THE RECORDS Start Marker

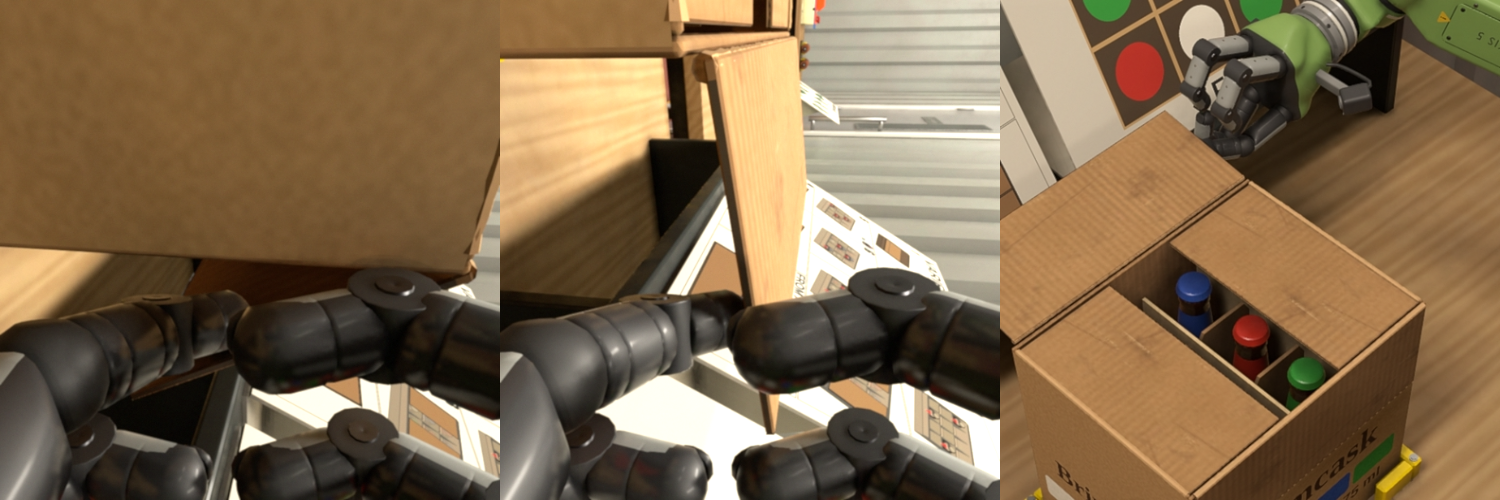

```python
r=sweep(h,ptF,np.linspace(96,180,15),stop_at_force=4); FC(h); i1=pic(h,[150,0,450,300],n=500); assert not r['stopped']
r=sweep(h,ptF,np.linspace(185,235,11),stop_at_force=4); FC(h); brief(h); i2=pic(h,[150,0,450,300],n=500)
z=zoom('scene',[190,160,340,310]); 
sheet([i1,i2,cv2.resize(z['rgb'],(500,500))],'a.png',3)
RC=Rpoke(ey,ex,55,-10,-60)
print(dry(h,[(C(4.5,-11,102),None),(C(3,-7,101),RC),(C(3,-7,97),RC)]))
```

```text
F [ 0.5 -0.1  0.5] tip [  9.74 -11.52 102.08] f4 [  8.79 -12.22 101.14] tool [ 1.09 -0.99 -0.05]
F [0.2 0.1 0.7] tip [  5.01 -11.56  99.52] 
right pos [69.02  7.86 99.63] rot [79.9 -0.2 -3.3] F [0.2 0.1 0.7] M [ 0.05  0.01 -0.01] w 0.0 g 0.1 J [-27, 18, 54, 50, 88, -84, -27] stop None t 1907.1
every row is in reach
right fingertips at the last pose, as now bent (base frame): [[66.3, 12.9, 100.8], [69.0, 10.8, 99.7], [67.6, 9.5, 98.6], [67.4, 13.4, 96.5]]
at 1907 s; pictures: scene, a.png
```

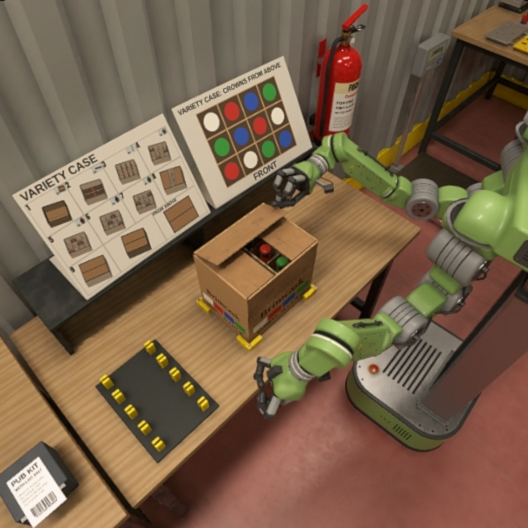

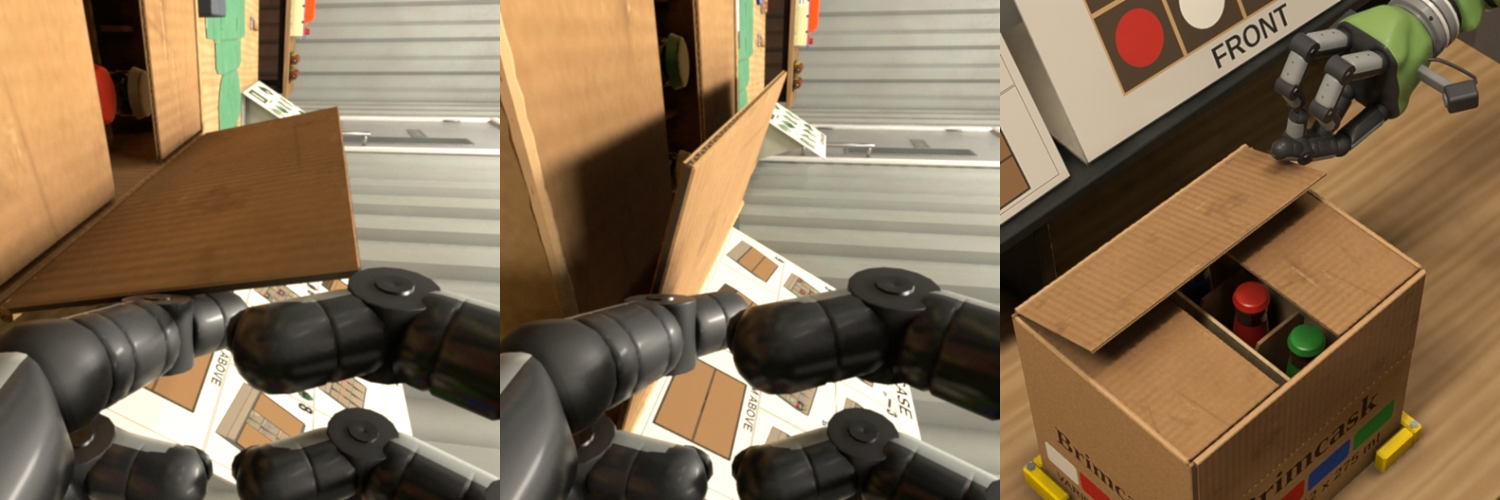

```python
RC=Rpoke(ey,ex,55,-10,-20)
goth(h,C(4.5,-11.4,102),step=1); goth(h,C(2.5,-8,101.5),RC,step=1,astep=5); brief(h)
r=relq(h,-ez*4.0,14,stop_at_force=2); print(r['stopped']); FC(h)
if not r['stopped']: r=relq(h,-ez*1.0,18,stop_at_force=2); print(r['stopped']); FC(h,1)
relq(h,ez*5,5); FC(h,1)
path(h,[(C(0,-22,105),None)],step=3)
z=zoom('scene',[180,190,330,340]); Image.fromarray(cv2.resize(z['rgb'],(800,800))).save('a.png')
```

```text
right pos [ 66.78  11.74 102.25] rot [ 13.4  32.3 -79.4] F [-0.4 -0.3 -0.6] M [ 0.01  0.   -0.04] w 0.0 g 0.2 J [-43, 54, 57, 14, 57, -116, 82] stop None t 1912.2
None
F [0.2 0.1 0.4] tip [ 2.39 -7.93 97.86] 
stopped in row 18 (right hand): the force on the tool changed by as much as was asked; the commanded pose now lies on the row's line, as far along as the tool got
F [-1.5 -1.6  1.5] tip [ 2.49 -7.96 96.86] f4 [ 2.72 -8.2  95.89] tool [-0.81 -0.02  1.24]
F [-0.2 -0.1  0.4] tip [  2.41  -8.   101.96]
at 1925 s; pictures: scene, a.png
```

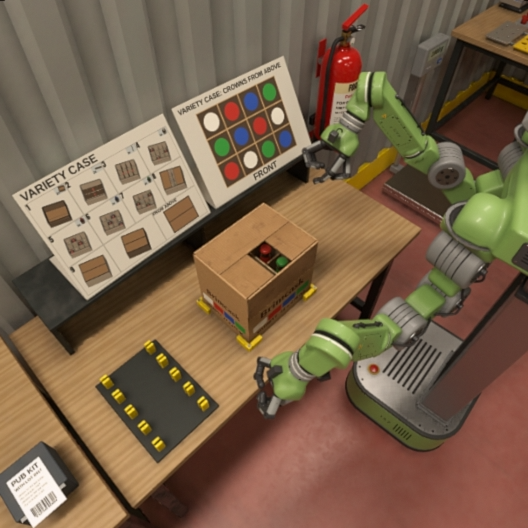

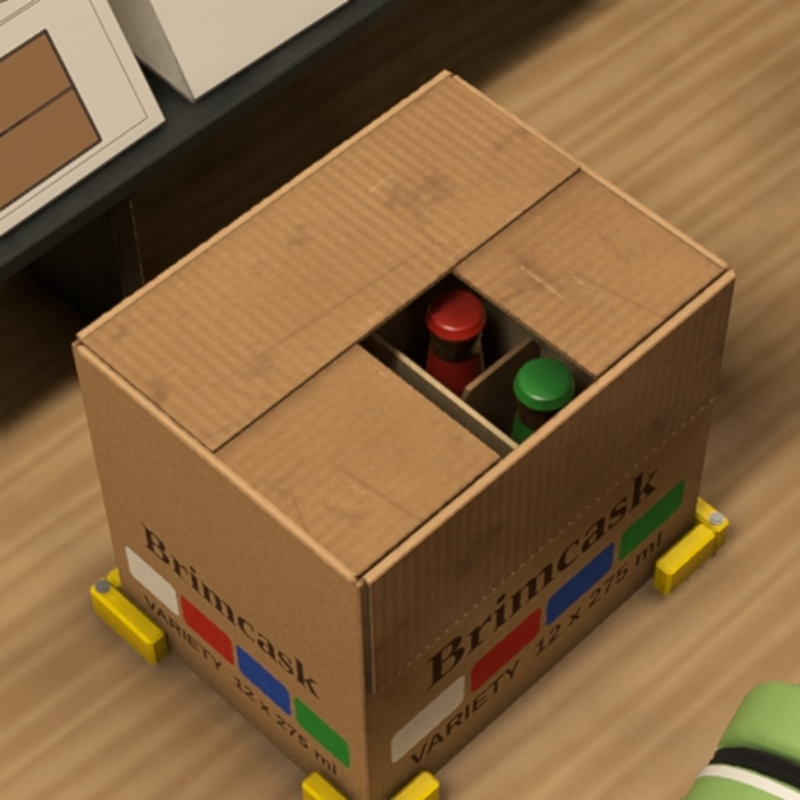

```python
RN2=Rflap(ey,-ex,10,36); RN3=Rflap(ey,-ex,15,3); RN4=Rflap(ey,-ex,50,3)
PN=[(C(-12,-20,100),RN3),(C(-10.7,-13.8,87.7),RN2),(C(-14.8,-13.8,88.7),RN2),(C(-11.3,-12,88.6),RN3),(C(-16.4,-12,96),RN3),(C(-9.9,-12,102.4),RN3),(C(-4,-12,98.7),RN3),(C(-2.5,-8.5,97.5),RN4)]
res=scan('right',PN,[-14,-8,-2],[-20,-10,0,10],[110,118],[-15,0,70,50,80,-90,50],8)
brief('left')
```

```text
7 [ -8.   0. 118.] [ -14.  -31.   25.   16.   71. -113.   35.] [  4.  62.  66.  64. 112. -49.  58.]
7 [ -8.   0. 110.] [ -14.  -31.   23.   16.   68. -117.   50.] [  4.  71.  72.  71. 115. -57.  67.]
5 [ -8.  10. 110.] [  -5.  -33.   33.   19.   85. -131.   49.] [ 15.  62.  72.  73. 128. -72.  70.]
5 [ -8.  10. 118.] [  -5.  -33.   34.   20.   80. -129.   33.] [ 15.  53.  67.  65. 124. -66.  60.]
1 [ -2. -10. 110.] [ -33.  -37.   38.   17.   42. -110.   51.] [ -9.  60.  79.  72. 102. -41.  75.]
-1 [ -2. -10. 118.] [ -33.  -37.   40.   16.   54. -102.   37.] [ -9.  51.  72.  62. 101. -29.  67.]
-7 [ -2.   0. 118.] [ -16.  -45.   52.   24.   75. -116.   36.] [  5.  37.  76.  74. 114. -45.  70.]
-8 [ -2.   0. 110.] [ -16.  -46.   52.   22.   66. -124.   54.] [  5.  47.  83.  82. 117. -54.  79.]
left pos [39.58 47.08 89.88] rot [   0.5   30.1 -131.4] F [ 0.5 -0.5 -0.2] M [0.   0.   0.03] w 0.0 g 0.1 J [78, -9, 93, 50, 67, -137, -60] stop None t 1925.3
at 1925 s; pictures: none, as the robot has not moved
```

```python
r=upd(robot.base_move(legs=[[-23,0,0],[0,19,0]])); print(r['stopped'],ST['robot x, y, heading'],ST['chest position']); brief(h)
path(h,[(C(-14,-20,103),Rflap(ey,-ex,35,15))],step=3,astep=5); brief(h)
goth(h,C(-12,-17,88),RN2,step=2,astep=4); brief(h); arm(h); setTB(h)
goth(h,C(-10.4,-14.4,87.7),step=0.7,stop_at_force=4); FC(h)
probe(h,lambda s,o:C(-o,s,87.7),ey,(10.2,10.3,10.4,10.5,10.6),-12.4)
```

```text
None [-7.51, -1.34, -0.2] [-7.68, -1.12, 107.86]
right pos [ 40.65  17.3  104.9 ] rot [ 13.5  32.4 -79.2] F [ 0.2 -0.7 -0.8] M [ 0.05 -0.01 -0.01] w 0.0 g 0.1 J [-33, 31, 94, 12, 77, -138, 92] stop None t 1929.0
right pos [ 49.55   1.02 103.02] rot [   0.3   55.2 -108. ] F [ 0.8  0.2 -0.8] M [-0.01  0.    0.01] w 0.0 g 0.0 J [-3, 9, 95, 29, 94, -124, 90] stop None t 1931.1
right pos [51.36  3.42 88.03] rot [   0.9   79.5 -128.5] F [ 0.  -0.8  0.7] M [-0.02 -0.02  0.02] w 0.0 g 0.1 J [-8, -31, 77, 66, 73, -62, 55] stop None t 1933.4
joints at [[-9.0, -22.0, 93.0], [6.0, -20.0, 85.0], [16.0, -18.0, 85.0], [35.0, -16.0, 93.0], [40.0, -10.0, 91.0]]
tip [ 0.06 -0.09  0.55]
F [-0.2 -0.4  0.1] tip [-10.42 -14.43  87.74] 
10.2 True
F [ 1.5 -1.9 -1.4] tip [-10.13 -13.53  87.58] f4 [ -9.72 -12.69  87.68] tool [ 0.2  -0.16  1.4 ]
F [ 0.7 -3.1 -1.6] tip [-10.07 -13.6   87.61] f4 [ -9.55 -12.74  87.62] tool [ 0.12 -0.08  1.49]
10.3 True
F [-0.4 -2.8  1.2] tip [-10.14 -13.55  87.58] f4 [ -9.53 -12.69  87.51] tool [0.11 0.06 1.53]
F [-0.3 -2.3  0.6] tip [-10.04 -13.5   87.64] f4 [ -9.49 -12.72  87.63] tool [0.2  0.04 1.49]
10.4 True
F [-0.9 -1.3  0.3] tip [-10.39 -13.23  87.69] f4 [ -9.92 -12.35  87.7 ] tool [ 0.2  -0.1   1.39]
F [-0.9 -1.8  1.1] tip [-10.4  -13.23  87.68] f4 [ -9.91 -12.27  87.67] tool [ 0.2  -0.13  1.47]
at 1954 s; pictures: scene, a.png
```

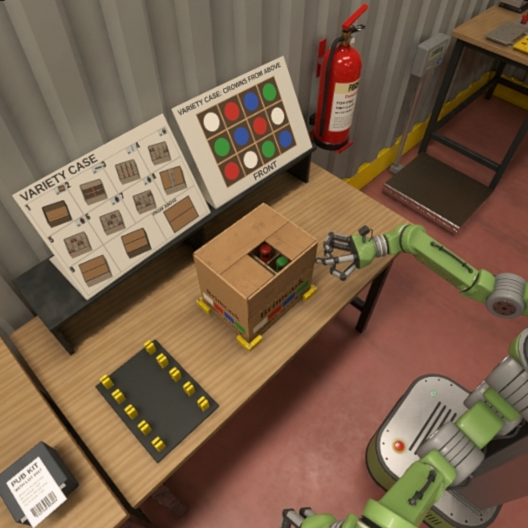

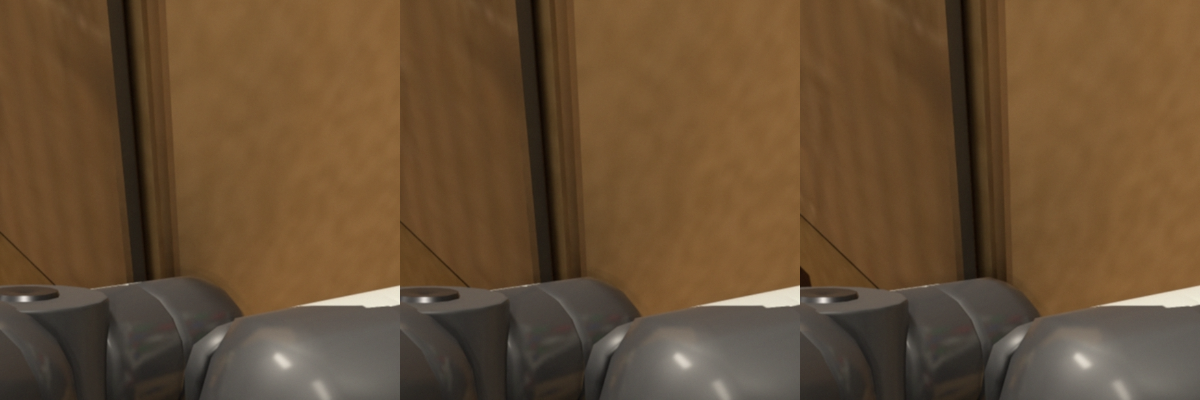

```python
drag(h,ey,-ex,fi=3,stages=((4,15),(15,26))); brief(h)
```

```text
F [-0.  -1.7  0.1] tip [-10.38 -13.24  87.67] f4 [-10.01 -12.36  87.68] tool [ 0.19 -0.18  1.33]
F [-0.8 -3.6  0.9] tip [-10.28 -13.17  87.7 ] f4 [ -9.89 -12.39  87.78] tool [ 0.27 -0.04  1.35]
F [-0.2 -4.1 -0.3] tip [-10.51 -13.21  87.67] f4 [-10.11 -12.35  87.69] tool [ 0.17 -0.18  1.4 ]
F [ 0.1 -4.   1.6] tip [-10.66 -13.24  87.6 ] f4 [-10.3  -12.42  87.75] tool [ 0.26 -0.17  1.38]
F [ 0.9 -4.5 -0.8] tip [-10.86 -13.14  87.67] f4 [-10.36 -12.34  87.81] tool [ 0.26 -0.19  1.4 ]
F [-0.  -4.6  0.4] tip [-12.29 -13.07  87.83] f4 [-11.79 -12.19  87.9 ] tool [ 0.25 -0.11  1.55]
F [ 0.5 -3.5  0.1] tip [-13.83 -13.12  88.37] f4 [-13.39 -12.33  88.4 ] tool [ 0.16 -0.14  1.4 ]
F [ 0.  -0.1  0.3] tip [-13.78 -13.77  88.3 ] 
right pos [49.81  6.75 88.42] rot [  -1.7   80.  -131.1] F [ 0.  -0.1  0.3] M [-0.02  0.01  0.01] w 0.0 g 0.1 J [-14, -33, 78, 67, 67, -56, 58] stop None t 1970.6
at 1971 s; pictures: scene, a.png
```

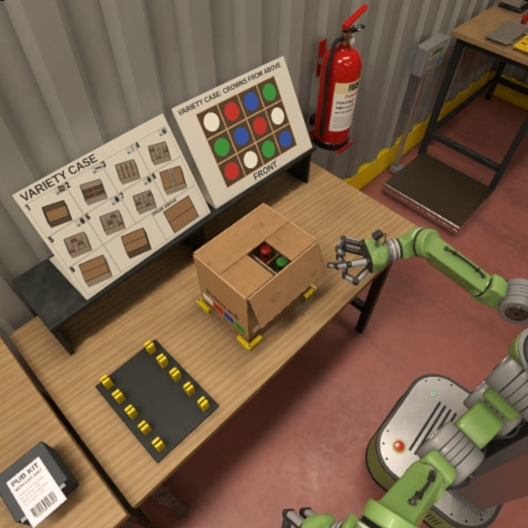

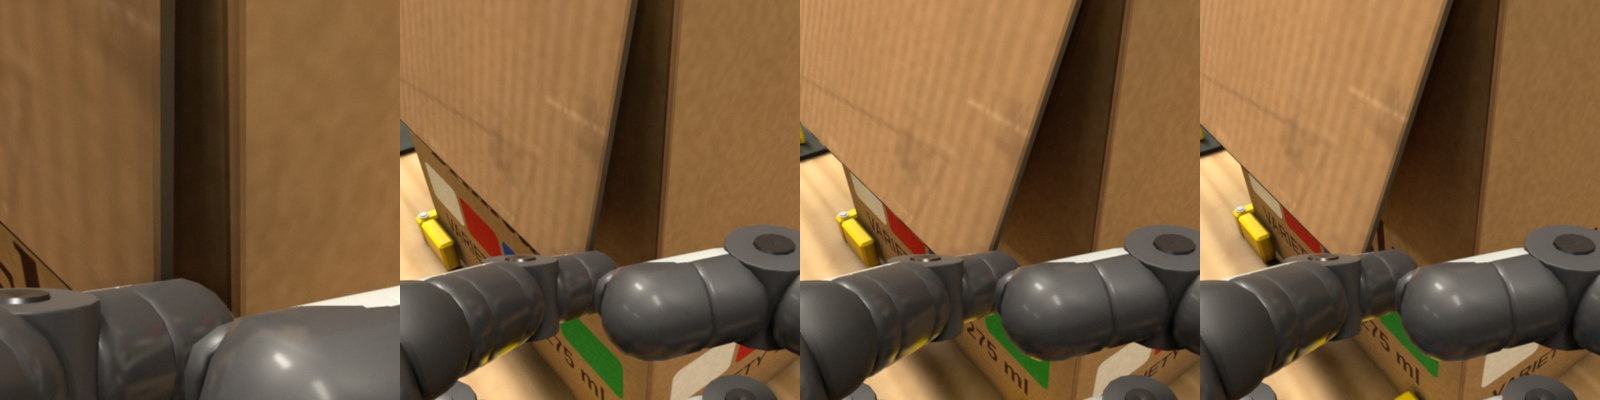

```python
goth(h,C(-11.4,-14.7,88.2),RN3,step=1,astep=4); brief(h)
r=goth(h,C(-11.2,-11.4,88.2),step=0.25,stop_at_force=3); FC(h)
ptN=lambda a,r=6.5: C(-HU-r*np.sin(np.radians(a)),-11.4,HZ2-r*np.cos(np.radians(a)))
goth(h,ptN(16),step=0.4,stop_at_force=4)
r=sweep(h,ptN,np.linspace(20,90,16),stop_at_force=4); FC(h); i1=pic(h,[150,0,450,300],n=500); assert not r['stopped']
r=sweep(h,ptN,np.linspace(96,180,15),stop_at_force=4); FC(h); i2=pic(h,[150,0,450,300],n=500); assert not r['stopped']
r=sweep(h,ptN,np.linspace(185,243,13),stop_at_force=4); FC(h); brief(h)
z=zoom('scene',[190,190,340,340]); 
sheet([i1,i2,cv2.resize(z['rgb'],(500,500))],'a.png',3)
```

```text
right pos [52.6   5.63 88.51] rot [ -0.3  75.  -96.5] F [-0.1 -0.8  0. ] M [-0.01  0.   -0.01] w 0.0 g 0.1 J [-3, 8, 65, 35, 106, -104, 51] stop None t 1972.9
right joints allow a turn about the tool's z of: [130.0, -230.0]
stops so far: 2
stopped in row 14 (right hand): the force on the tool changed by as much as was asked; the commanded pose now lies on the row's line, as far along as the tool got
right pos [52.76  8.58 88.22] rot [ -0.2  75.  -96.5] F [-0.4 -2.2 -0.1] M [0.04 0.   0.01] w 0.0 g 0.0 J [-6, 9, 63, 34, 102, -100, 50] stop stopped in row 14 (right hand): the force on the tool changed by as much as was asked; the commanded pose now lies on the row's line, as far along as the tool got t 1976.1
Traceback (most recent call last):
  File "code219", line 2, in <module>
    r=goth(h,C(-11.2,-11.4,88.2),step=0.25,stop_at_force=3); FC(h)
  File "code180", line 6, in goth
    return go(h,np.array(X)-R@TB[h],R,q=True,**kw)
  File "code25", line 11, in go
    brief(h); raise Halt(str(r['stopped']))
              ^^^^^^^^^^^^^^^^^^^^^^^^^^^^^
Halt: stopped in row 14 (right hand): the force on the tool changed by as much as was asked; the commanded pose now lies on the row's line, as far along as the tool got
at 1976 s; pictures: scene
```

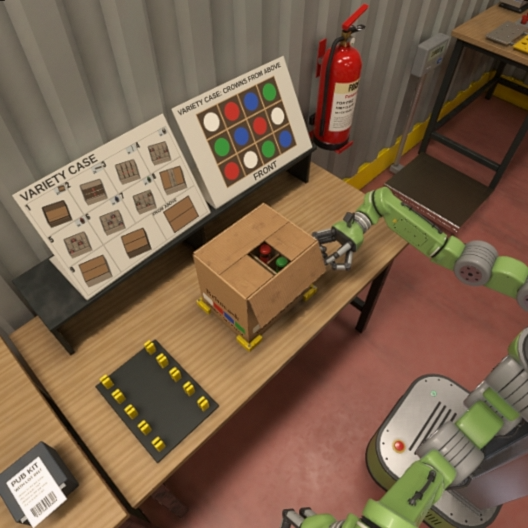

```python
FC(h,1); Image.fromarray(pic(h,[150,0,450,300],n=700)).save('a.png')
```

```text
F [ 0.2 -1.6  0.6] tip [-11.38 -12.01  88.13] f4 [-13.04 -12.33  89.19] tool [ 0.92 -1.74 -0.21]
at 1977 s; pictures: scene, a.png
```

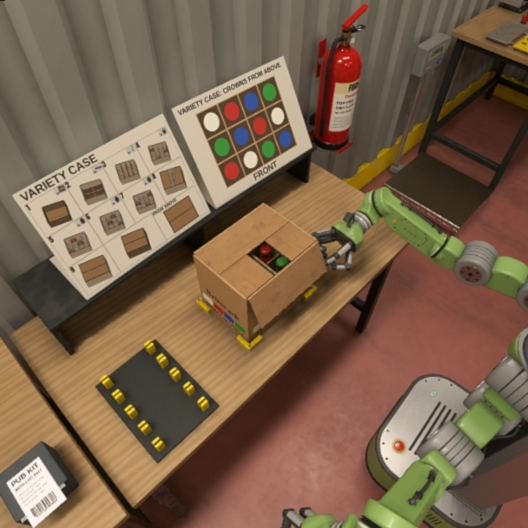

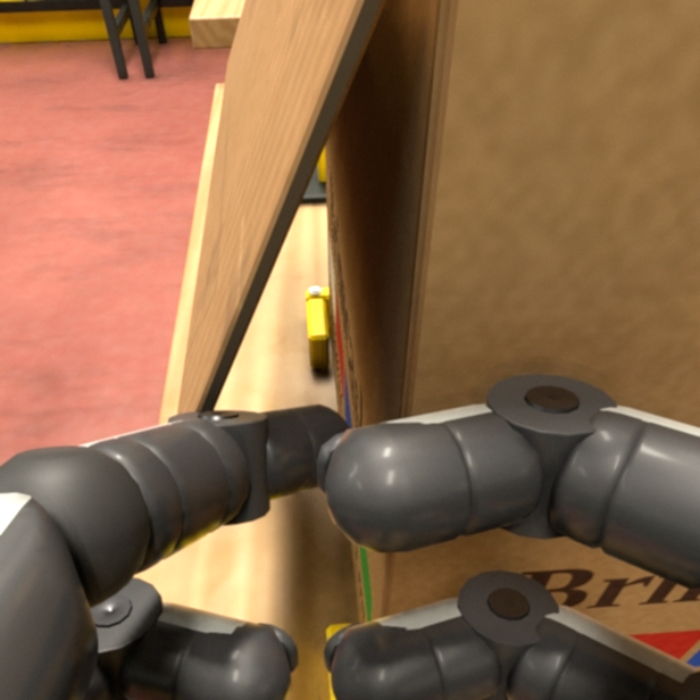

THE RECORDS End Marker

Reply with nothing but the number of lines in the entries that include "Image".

2